É claro que muitos têm motivos para querer um governo Modi. Mas a crença fatalista na falta de alternativas que resulta no voto em Modi não é um bom presságio para a Índia. Sugere que, embora os cidadãos estejam conscientes das consequências da forma como o país está a ser governado, estas são inconsequentes devido a uma aparente falta de opção política a Modi.
Estarão os eleitores a enganar-se a si mesmos, ou a outros, tentando separar Modi do BJP, da sua ideologia e de outros candidatos do BJP? Modi atravessa o país e faz campanha pelos candidatos do BJP porque o seu cargo de primeiro-ministro depende da vitória dos candidatos do BJP. A desculpa de “não haver alternativa viável” tem outras ramificações importantes. Aqueles que usam este pretexto não estão preocupados com a qualidade dos candidatos do BJP no seu círculo eleitoral, embora, quando eleitos, sejam responsáveis pelo desenvolvimento do círculo eleitoral e possam acabar como ministros no governo de Modi.
A Índia enfrenta outras questões além da Votação do Pessimismo.
O eleitorado indiano nunca teve uma vida tão difícil como agora. Nesta época em que a informação é facilmente acessível, as eleições gerais de 2024 podem não ser uma escolha informada. De acordo com o Relatório de Risco Global de 2024 divulgado pelo Fórum Económico Mundial, os executivos indianos listaram a desinformação como o risco número um para o país.
Embora se queira acreditar na santidade dos resultados eleitorais e que estes refletem a escolha dos cidadãos pelo que é melhor para o país, a verdade é provavelmente diferente. Demagogia, questões emotivas de religião e casta e subornos influenciam as escolhas eleitorais. Há também a questão da inviolabilidade das máquinas de voto eletrónico e da troca de partido dos candidatos eleitos. Nesses casos, será que os controlos e equilíbrios tão necessários e vitais numa democracia podem ser criados através da votação noutros candidatos políticos?
A maioria dos indianos acredita que o seu dever democrático termina com o voto. Nas eleições gerais de 2019, o BJP e aliados conquistaram 353 assentos parlamentares com 45% de votos. Mas a maioria insatisfeita que não votou nos candidatos do BJP e do NDA manteve-se em silêncio sobre questões que podem tê-los levado a ignorar o BJP.
Não esqueçamos que os políticos afirmam que entram na política para servir o povo e a nação. O eleitorado, ao votar num político e num partido político, está a fazer um grande favor ao político e ao partido, dando-lhes uma oportunidade de servir. No entanto, ao vencer as eleições, os candidatos mortais tornam-se deuses inexpugnáveis. O eleitorado não exige responsabilização do partido e do político porque fazê-lo implica traição ou, pior, confirma uma má escolha. Assim, o eleitorado faz-lhe um favor ainda maior.

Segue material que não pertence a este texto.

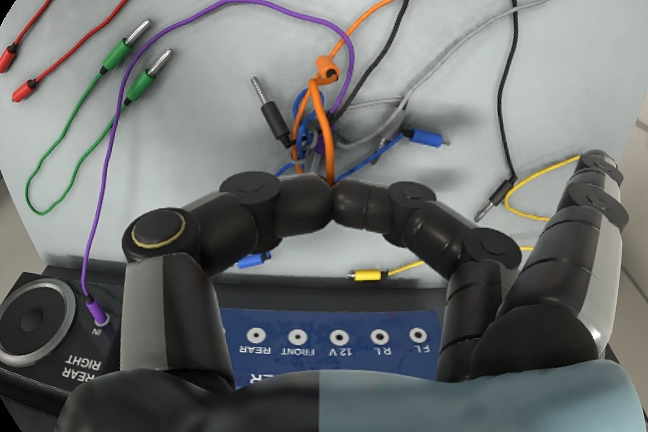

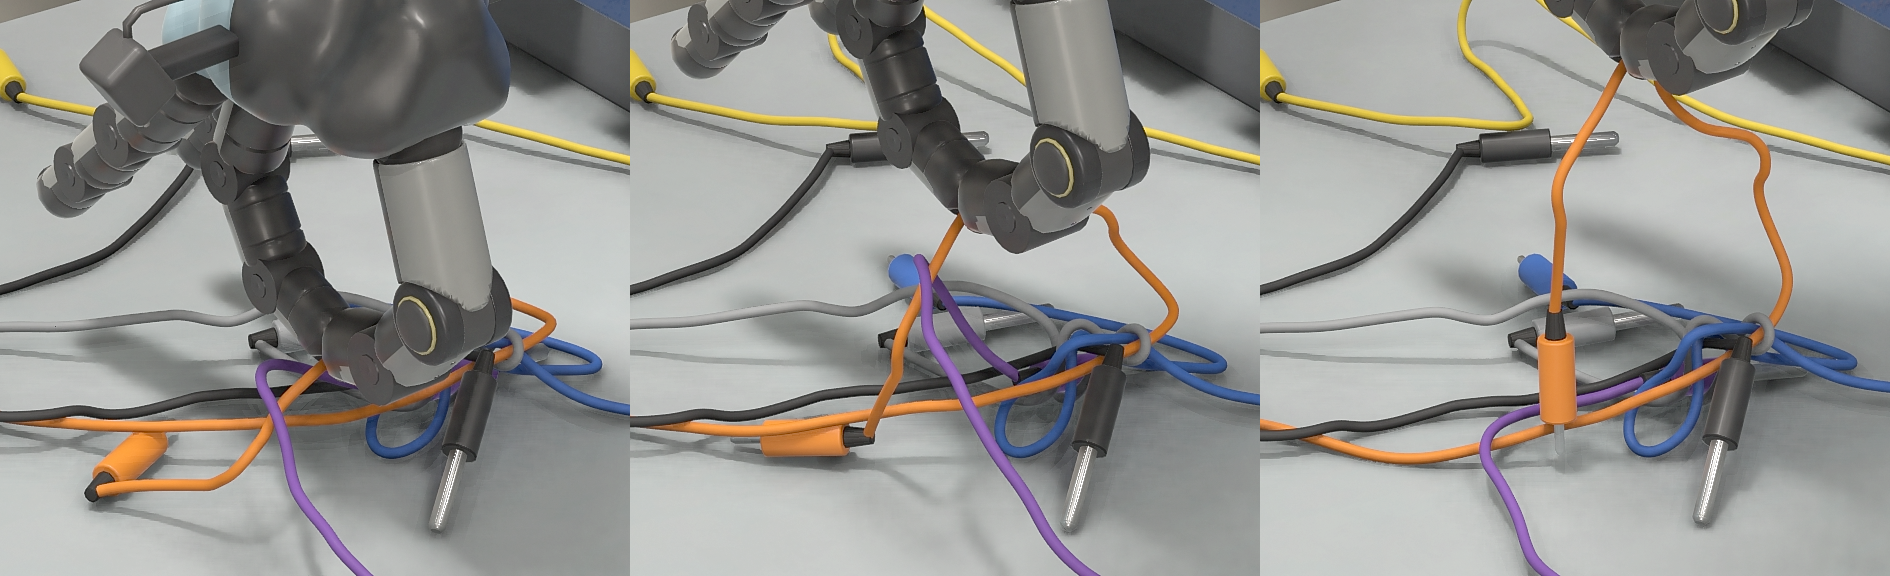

Atualmente na Índia ecoa a reclamação do BJP sobre os anos do Congresso, quando este tinha maioria parlamentar, ou montou uma coligação desigual e formou governo. Estará o BJP a apontar para as consequências nefastas e de longo alcance para a nação de uma maioria bruta e de uma coligação desequilibrada? Não deveria o eleitorado tomar conhecimento destes lembretes do BJP e não repetir os erros passados?
Nestas circunstâncias, Nenhuma das Opções Acima (NOTA) é uma opção para os eleitores indianos. A observação do Honorável Supremo Tribunal (ST) na sua decisão de 2013, sobre a petição da União Popular pelas Liberdades Civis (UPLC), de que os eleitorados têm o direito de demonstrar descontentamento e também escolher um candidato moralmente íntegro levou à implementação da NOTA.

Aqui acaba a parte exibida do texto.